10 Ribuan Aduan Warga ke Ombudsman di 2016, Terbanyak soal Pemda

Heldania Ultri Lubis - detikNews
Rabu, 08 Feb 2017 17:00 WIB
10 Ribuan Aduan Warga ke Ombudsman di 2016, Terbanyak soal Pemda
Jajaran Ombudsman RI meresmikan ruang penerimaan aduan dan media center (Heldania Ultri Lubis/detikcom)
Jakarta - Ombudsman RI menerima 10.158 aduan selama 2016. Yang paling banyak diadukan adalah soal pelayanan birokrasi di sejumlah pemerintah daerah (Pemda).

Berdasarkan data yang diterima dari Ombudsman RI periode 1 Januari 2016-8 Januari 2017, ada 10.158 aduan yang diterima, 1.200 di antaranya laporan tembusan dari instansi yang diadukan pelayanannya. Berikut ini data aduan warga yang diterima Ombudsman RI selama 2016:

Data pengaduan yang diterima Ombudsman RI 2016 (Heldania Ultri Lubis/detikcom)


SCROLL TO CONTINUE WITH CONTENT

Dari data tabel di atas, Ombudsman melakukan tabulasi pada 16 jenis instansi. Dari 16 instansi tersebut, terlihat 5 instansi yang paling banyak diadukan adalah instansi Pemda sebanyak 4.117 aduan, disusul Kepolisian 1.833 aduan, BUMN/BUMD 715 aduan, Badan Pertanahan Nasional (BPN) 693 aduan, dan instansi pemerintah/kementerian 685 aduan.

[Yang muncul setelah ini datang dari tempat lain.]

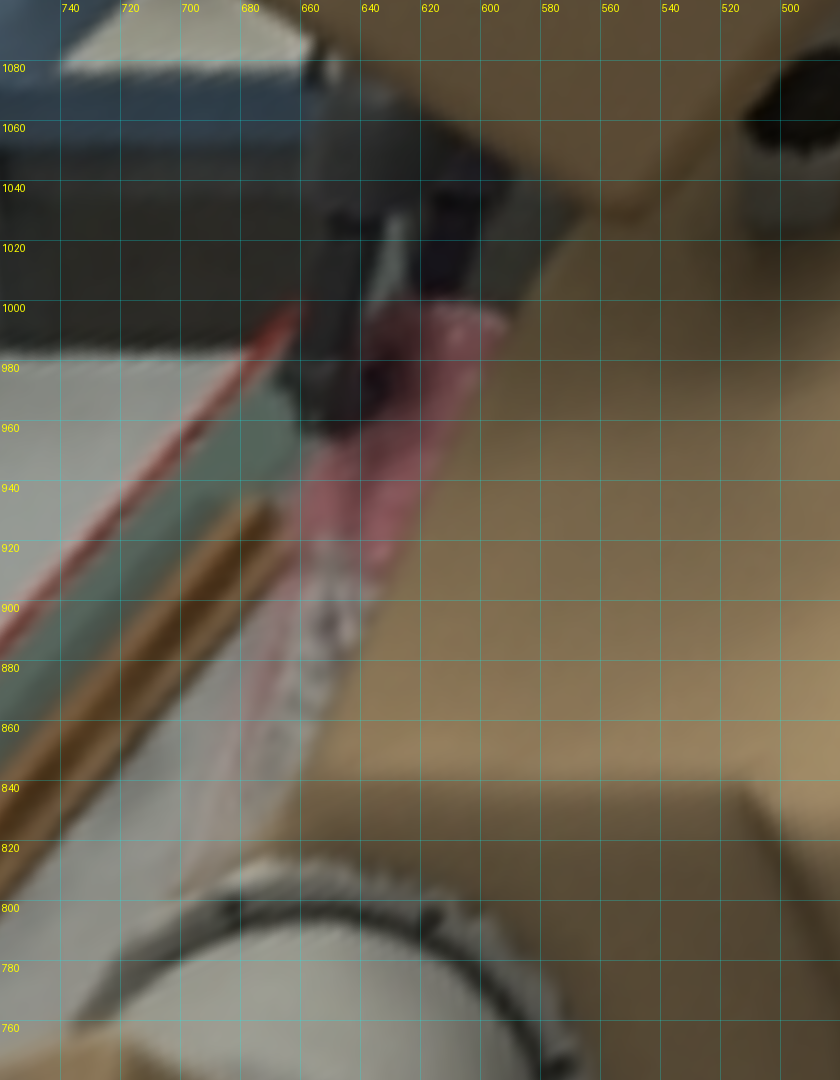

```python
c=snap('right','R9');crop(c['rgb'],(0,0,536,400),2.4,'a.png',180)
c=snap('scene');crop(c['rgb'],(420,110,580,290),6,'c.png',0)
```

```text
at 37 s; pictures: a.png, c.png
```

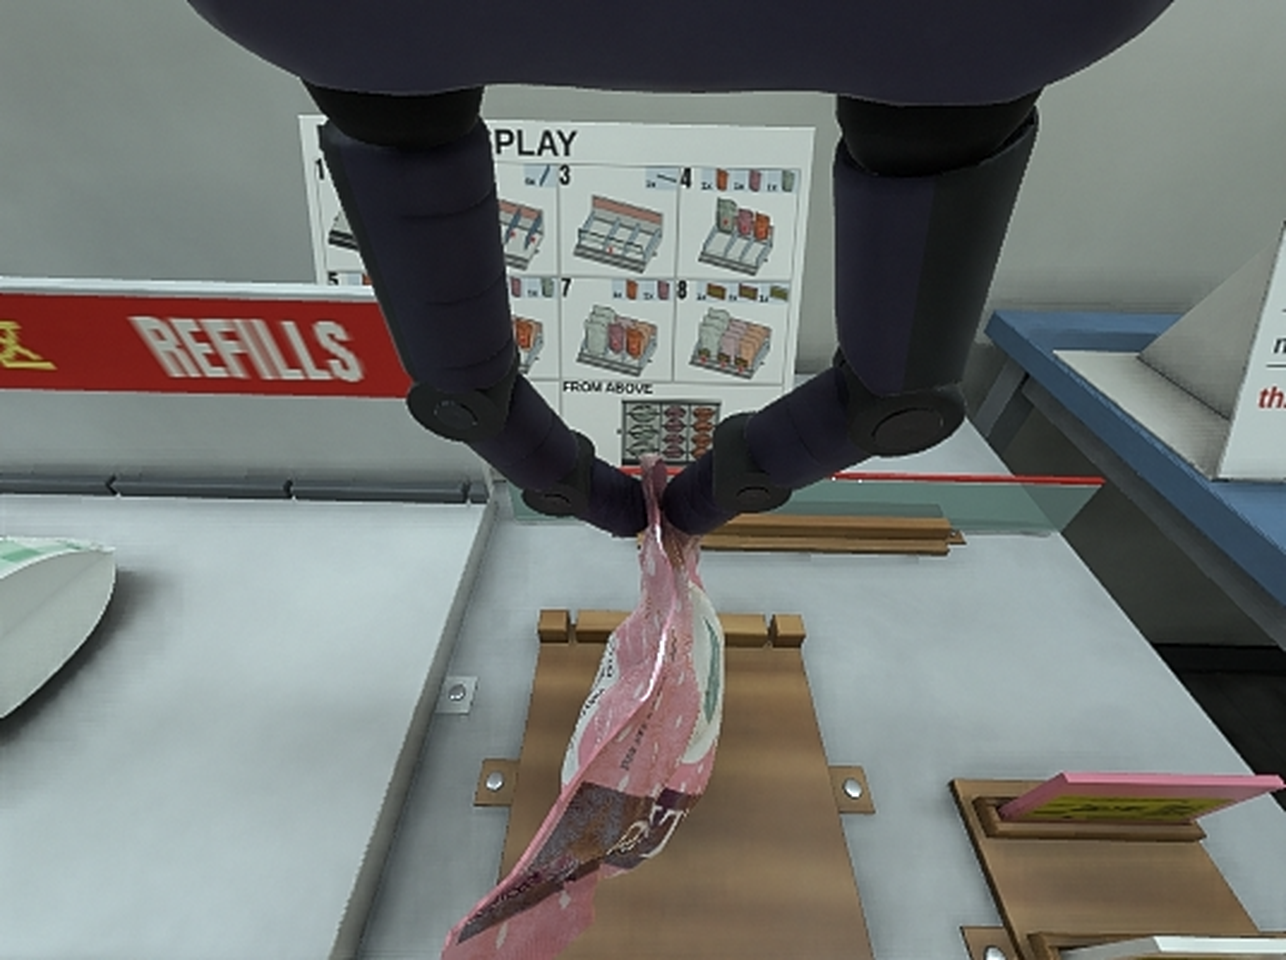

"Perlu kami sampaikan bahwa jumlah laporan ke Ombudsman semakin meningkat. Kalau 2015, 6.854 (aduan), meningkat signifikan 2016 lebih dari 10.000, (termasuk) 1.200 tembusan. Yang ditindaklanjuti 45 persen dari 10 ribuan aduan," ujar Ketua Ombudsman Prof Amzulian Rifai di kantornya, Jl HR Rasuna Said, Kuningan, Jakarta Selatan, Rabu (8/2/2017).

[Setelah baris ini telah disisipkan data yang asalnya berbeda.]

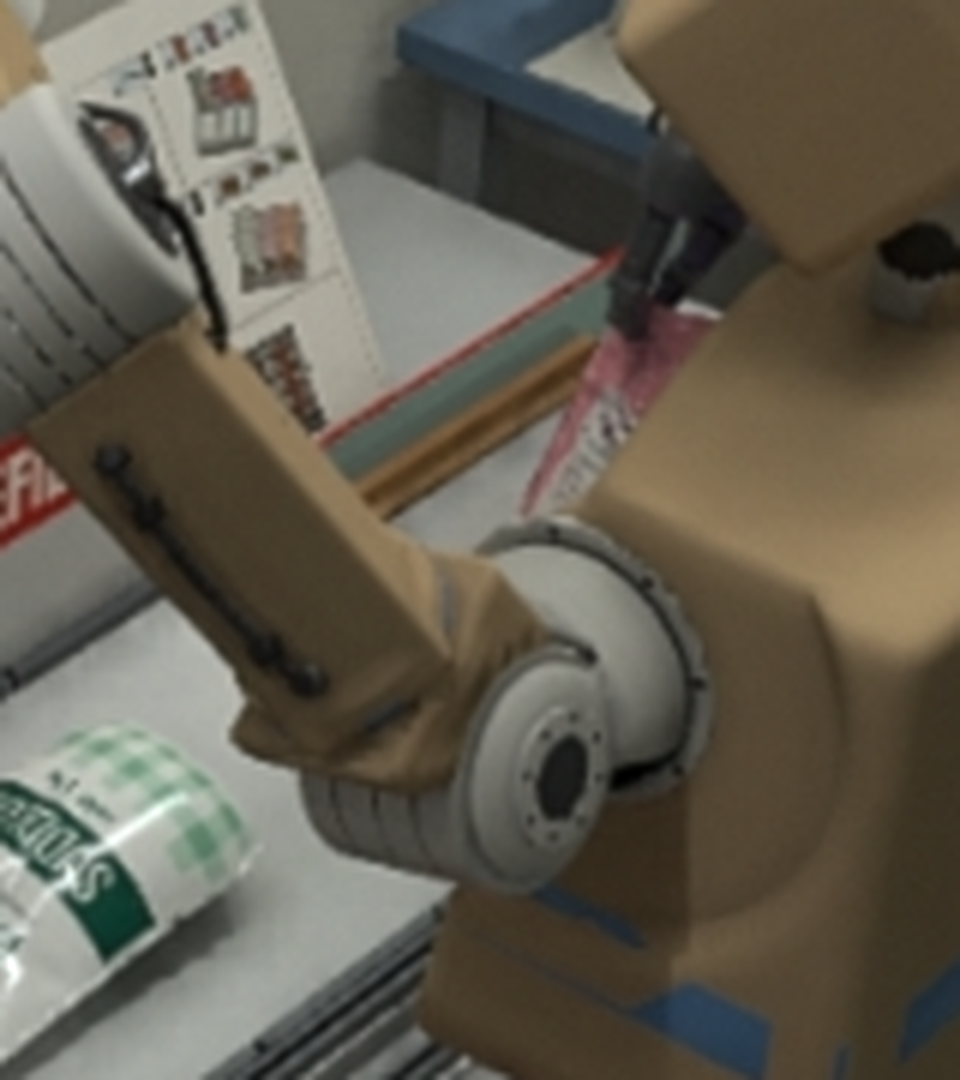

Amzulian sedikit merinci, dari 10 ribuan laporan warga yang diterima itu, 386 di antaranya diterima melalui SMS dan layanan aplikasi pesan, seperti WhatsApp, Line, dan Telegram di nomor 0821-37373737. Sebanyak 386 aduan itu terdiri dari 140 penyampaian laporan, 146 permintaan informasi umum, dan 100 permintaan konsultasi.

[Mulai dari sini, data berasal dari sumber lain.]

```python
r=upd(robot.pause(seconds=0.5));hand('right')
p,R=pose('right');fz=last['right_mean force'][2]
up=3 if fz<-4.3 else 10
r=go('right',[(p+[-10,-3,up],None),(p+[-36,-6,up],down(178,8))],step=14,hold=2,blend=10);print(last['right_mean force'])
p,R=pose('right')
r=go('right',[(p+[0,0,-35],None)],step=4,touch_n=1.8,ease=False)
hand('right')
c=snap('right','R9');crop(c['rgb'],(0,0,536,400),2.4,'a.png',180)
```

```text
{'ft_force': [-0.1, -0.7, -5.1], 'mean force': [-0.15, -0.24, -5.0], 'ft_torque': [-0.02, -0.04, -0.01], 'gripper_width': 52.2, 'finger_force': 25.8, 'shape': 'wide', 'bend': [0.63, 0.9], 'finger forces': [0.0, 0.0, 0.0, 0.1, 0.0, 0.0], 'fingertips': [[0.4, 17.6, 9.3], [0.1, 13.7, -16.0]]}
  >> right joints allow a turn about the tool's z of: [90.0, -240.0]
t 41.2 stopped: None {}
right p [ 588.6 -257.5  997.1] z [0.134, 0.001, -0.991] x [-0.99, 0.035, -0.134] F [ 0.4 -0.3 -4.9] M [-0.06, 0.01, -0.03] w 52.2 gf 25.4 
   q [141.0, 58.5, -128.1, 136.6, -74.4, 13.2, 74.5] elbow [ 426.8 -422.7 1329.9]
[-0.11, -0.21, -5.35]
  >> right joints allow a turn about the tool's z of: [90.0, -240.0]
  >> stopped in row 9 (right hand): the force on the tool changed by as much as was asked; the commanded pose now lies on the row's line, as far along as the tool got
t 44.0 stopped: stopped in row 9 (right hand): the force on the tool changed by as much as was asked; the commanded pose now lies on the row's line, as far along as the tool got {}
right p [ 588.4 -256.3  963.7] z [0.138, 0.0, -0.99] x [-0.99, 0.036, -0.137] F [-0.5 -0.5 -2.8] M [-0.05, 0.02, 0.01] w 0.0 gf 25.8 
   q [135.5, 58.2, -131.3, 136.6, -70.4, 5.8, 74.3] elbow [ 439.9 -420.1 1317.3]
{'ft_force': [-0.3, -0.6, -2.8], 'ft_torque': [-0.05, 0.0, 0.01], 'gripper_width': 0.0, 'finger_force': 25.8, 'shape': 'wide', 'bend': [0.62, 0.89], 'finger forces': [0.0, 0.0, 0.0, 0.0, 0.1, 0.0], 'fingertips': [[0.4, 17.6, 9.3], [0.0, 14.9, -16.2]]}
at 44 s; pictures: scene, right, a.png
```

Sedangkan untuk aduan ke call center 137, yang baru dibuka Ombudsman RI pada 8 Desember 2016, ada 76 penyampaian laporan, 51 konsultasi, dan 297 permintaan informasi umum.

Sementara itu, Wakil Ketua Ombudsman RI Lely Pelitasari Soebekty menjelaskan yang dimaksud laporan tembusan adalah warga langsung mengadu kepada instansi yang diadukan, dengan ditembuskan ke Ombudsman.

"Saya melapor dipersulit soal perizinan, ngurus KTP susah. Jadi itu kan Mendagri yang dilaporkan. Surat pengaduan contoh kepada yang terhormat Mendagri, di bawahnya ada surat tembusan kan, tembusan kepada Ombudsman. Jadi melaporkan ke instansi terkait dan ditembuskannya ke Ombudsman. Nanti, jika tidak ditindaklanjuti oleh instansi terkait, baru kami tindak lanjuti," jelas Lely.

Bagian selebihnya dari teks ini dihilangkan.